Такое ощущение, что в оперативном словаре нету слов и конструкций, что позволили бы говорить о том, что происходит сегодня, не опираясь на сложное прошедшее, не применяя портативный цитатник. Между тем в публичном пространстве – от официальных реляций до социальных сетей – звучит исключительно заемная речь, с утратами и потертостями, с давно выцветшим сроком годности. Там, где возникает потребность в говорении, где открывают рот, чтобы согласиться или отказаться, дать оценку или назвать по имени, уже стоит наготове цитата (часто интонационная, еще чаще – забывшая уже о том, откуда ее взяли), и происходящее разом утрачивает первородство. То, что произносится вслух, исходит не от меня и даже не от «нас»; когда президент страны декламирует «ребята, не Москва ль за нами», он не отсылает слушателя к тексту, к тому или иному смысловому набору – просто опирается, как атлет на колонну, на мощный пласт общеизвестного.

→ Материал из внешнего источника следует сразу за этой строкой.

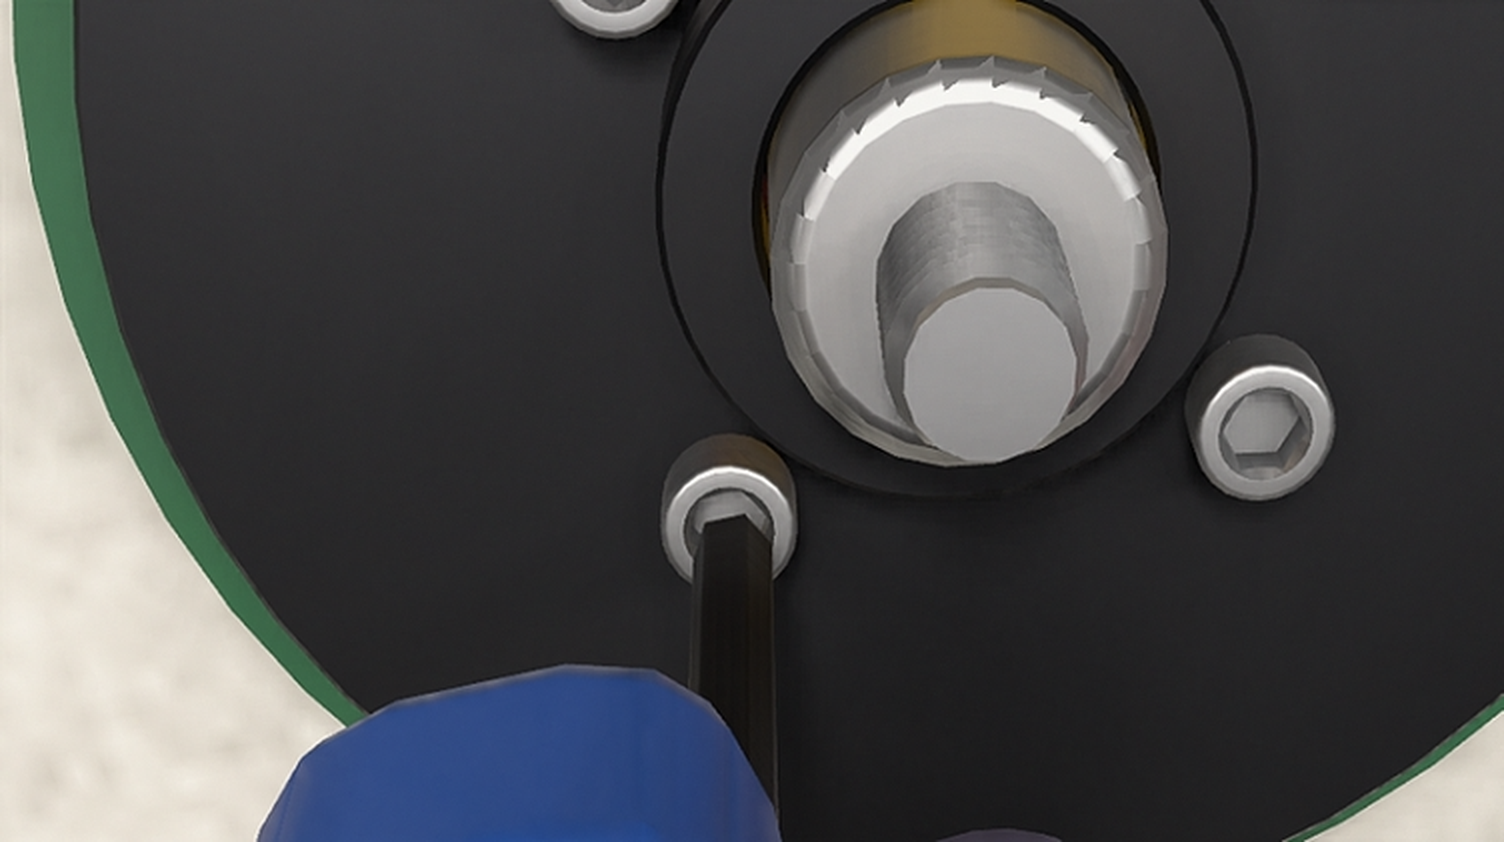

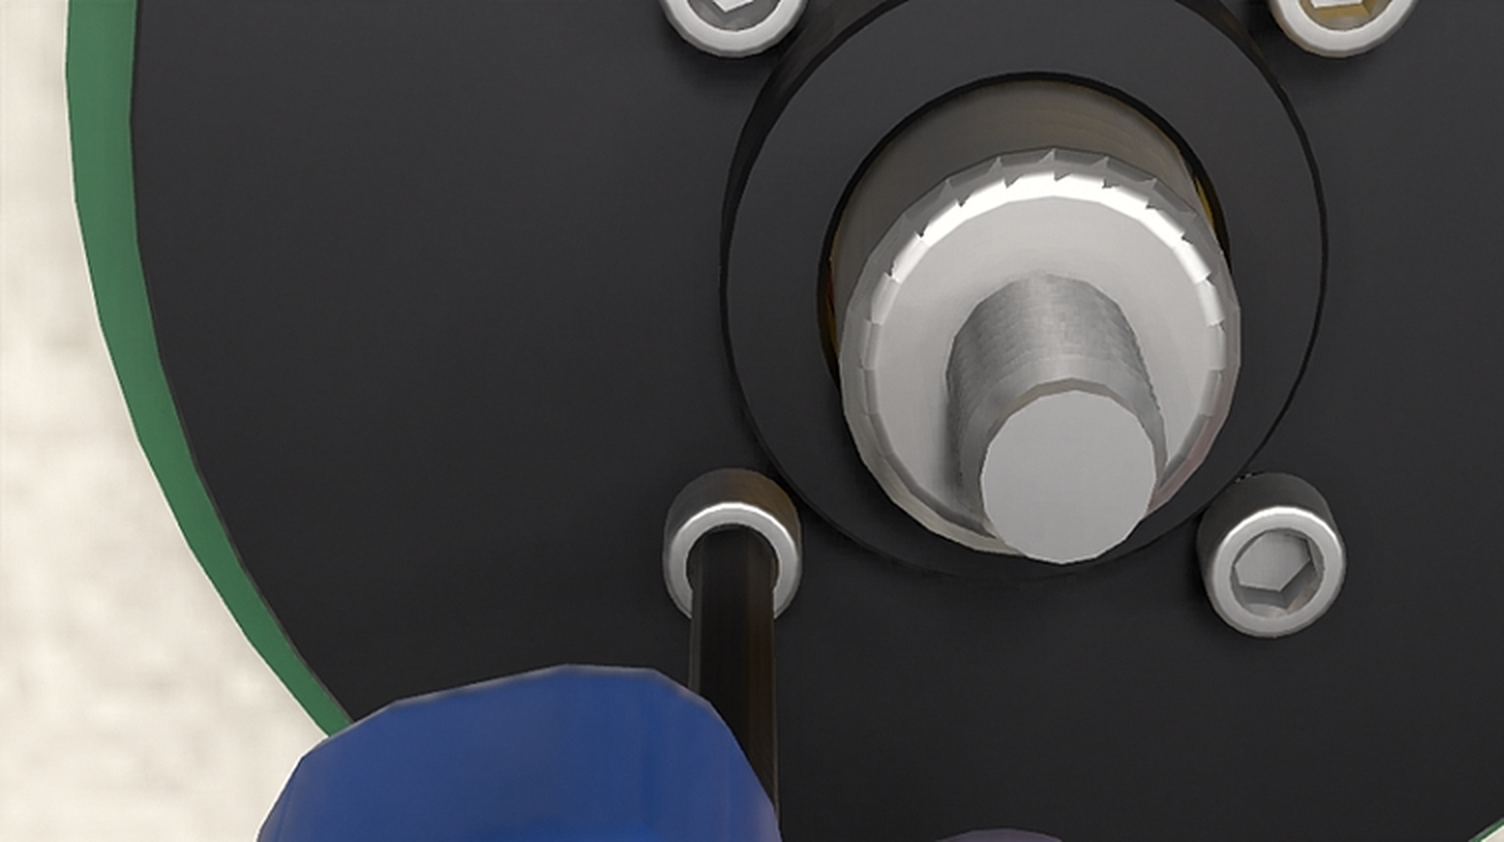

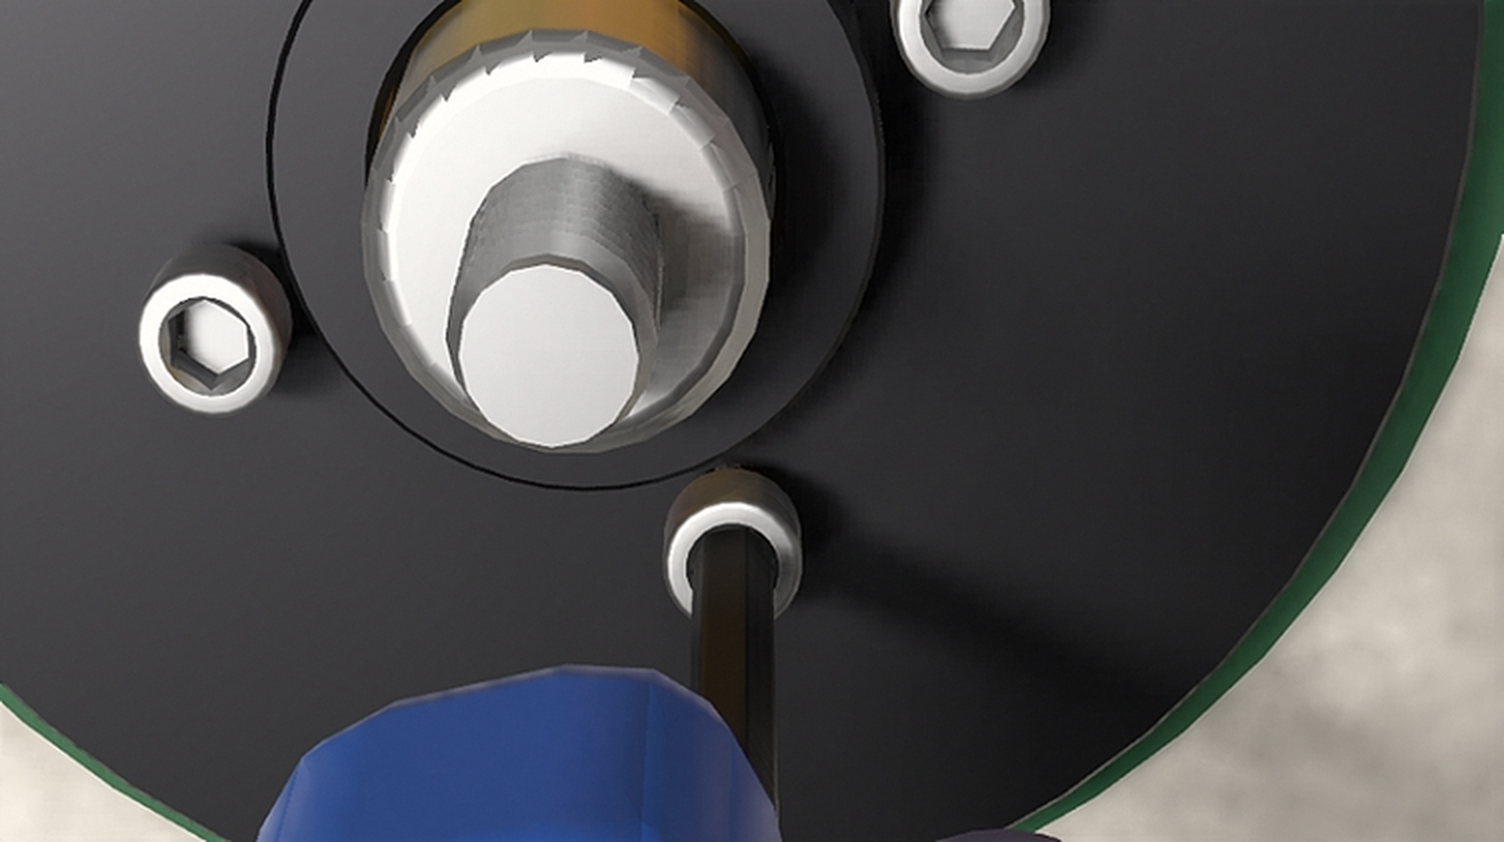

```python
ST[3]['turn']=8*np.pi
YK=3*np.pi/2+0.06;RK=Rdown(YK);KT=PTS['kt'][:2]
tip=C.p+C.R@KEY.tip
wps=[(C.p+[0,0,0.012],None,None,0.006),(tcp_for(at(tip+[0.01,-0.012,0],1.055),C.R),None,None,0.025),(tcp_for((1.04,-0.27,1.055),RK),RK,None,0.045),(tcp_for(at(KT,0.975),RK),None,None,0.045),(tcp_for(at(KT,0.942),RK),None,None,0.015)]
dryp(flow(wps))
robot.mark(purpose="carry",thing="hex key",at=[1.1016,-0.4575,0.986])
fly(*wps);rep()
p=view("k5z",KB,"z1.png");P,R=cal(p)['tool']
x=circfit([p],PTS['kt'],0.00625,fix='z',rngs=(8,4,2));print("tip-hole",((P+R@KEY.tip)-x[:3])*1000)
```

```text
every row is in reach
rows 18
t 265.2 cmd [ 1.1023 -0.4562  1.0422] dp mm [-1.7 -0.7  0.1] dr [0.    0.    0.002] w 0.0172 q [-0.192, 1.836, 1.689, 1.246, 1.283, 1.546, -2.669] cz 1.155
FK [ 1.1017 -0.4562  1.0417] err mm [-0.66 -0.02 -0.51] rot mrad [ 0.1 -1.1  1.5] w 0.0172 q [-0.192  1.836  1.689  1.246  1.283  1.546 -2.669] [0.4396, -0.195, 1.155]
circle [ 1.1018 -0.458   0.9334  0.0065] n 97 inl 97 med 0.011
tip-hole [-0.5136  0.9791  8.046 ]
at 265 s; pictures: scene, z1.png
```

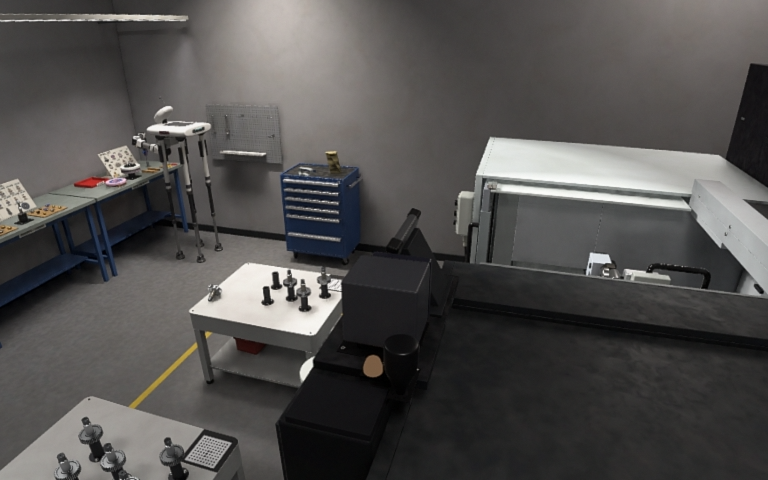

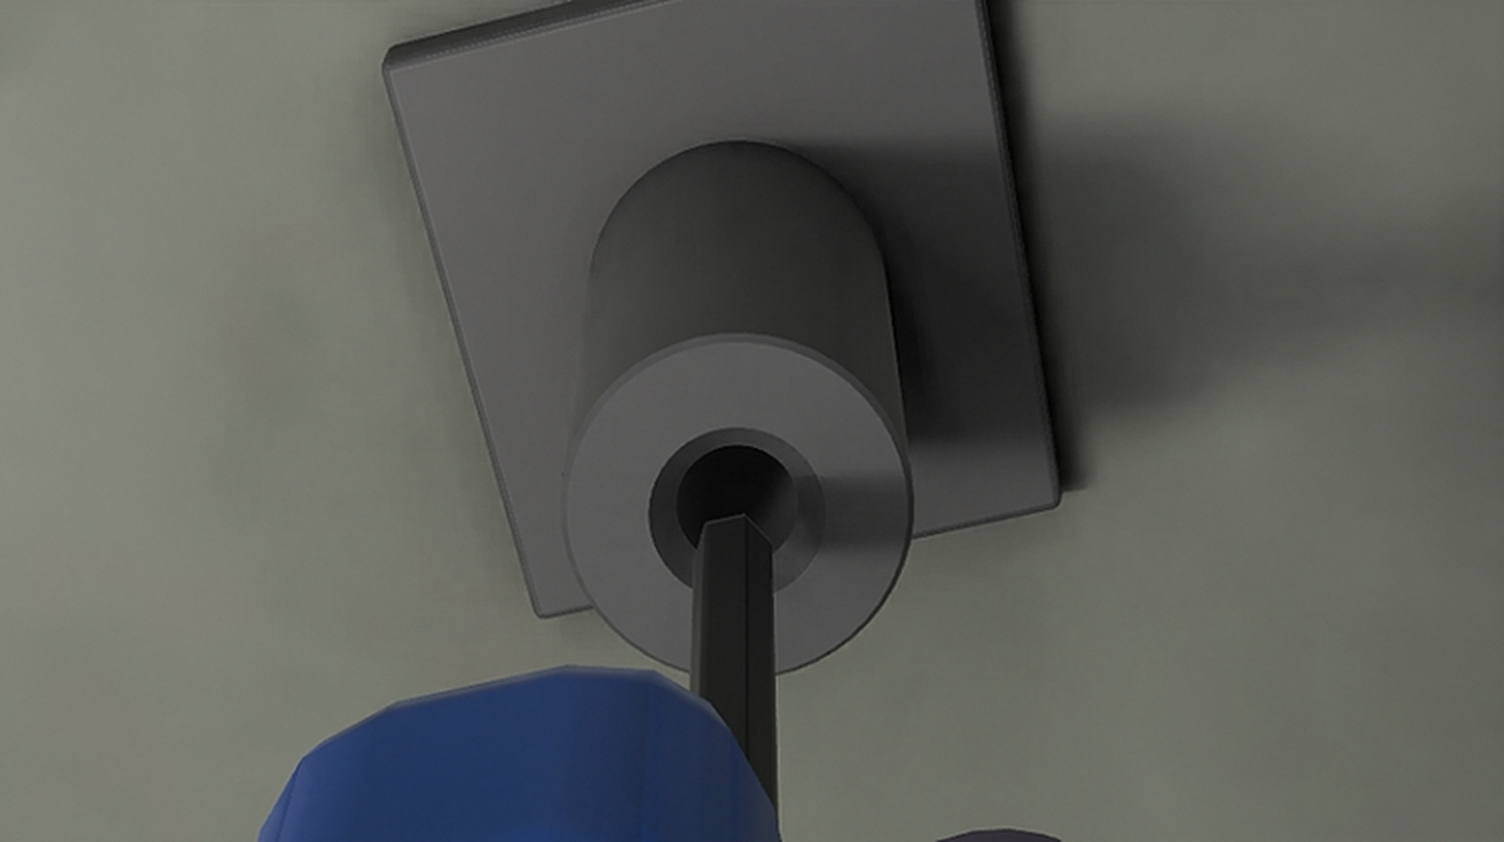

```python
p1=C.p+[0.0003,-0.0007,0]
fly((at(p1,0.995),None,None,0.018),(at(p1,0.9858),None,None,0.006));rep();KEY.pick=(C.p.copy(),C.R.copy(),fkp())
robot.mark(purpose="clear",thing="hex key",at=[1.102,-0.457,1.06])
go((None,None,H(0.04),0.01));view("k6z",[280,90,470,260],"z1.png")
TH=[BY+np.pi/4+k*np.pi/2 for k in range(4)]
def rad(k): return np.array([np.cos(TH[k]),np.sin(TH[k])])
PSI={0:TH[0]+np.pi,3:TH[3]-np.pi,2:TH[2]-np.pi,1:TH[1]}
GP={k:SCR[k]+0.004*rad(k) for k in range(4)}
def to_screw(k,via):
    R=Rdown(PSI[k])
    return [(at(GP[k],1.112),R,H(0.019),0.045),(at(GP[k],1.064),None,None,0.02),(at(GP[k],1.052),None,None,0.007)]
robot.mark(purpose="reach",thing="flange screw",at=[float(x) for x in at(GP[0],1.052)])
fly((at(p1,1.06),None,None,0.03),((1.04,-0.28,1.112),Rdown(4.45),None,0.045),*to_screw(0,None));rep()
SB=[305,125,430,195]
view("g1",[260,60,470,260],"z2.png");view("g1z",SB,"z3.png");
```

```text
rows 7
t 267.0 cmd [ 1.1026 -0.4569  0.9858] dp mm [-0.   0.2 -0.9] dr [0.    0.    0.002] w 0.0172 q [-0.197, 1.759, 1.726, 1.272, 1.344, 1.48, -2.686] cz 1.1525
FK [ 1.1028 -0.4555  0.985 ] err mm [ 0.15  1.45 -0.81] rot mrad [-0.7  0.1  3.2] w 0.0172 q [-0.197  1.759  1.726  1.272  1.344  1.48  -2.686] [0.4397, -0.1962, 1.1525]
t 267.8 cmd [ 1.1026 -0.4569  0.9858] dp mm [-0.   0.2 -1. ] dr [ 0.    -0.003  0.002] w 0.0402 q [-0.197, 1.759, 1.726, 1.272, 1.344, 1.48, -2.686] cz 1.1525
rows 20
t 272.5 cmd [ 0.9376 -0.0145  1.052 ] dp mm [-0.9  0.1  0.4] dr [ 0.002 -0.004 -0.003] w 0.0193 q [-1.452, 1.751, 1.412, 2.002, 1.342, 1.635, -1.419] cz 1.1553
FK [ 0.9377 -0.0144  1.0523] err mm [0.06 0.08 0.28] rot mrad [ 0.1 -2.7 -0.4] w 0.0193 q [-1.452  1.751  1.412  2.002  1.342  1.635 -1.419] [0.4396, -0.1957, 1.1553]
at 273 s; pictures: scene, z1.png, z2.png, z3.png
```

Когда поп- певец предлагает переименовать Петербург в Петроград, он следует невидимым образцам, служит неведомому ему богу. Когда на востоке Украины поручик Голицын реконструирует сталинские указы, он берет то, что само идет в руки. В зоне несобственной речи известным – существующим – может считаться только то, что отродясь известно всем.
Обитатели этой зоны, натурально, и должны изъясняться цитатами (обкатанными до поговорки, приходящими на язык); все тексты, написанные по-русски, должны восприниматься как что-то вроде гигантского разговорника, где любой тезис может иллюстрироваться произвольно выбранной строчкой, что бы она ни значила изначально. Как работает механизм присвоения, видно по тому же фейсбуку, где, что ни день, кто-нибудь выясняет, на чьей стороне был бы Пушкин, Набоков, Бродский в российско – украинском или каком-нибудь более частном конфликте, – и обнаруживается, что одними и теми же строчками легко бить по головам и тех и других. В этом обмене (не мыслями, а размытыми облачками интенций и оценок) все заведомо приблизительно, речь нужна не чтобы поставить диагноз, а чтобы его замаскировать. Для этого разработана система ярлыков, гибкая, потому что зыбкая: о человеке или вещи нужно сказать только существенное – наш он или чужой (то есть хороший или плохой), и не более того. Национал-предатели, чекисты, бандеровцы, фашиствующие молодчики – этот лексический коллаж склеен из элементов, устаревших еще в прошлом веке. Получается пестровато, и это могло бы тревожить: налицо отсутствие единой стилистики, воли, необходимой для того, чтобы сделать стилизацию тотальной, сплавить лоскутное одеяло заимствований в большую речевую инсталляцию. Ближе всего, кажется, к этому подошла Государственная дума, ее чавкающая коллективная машина.
Способность некоторых слов выходить из небытия и наливаться свежей кровью пугала бы и сама по себе, но тут за ними стоит что-то вроде новой доктрины, неназванной и неузнанной – говорящей о заведомой приблизительности любого высказывания. В школе неточности первым учеником может стать любой, все слова здесь значат одно и то же: крайне далекое от своих когдатошних словарных значений. Скажем, фашист и либерал на этом языке – тот, с кем говорящий не согласен. Лексика ненависти нам еще внове, и для того, чтобы обругать кого-то, требуются слова из несегодня. Готовые формы востребованы, как давно не были, и общество вроде как согласилось уже с тем, что любые значения приблизительны, а подбор произволен. Когда позаимствовать нечего, хватаются за что попало, но получается что-то вроде детской дразнилки – укропы, ватники, колорады, слова, пустые и невесомые, как воздушные шарики. Здесь, как ни странно, оказываешься на территории консенсуса – никем не оговоренного, простодушно признанного всеми. Он сводится к отказу от смысла во имя самого процесса говорения – словно другого способа подлатать прохудившуюся ткань реальности уже не осталось.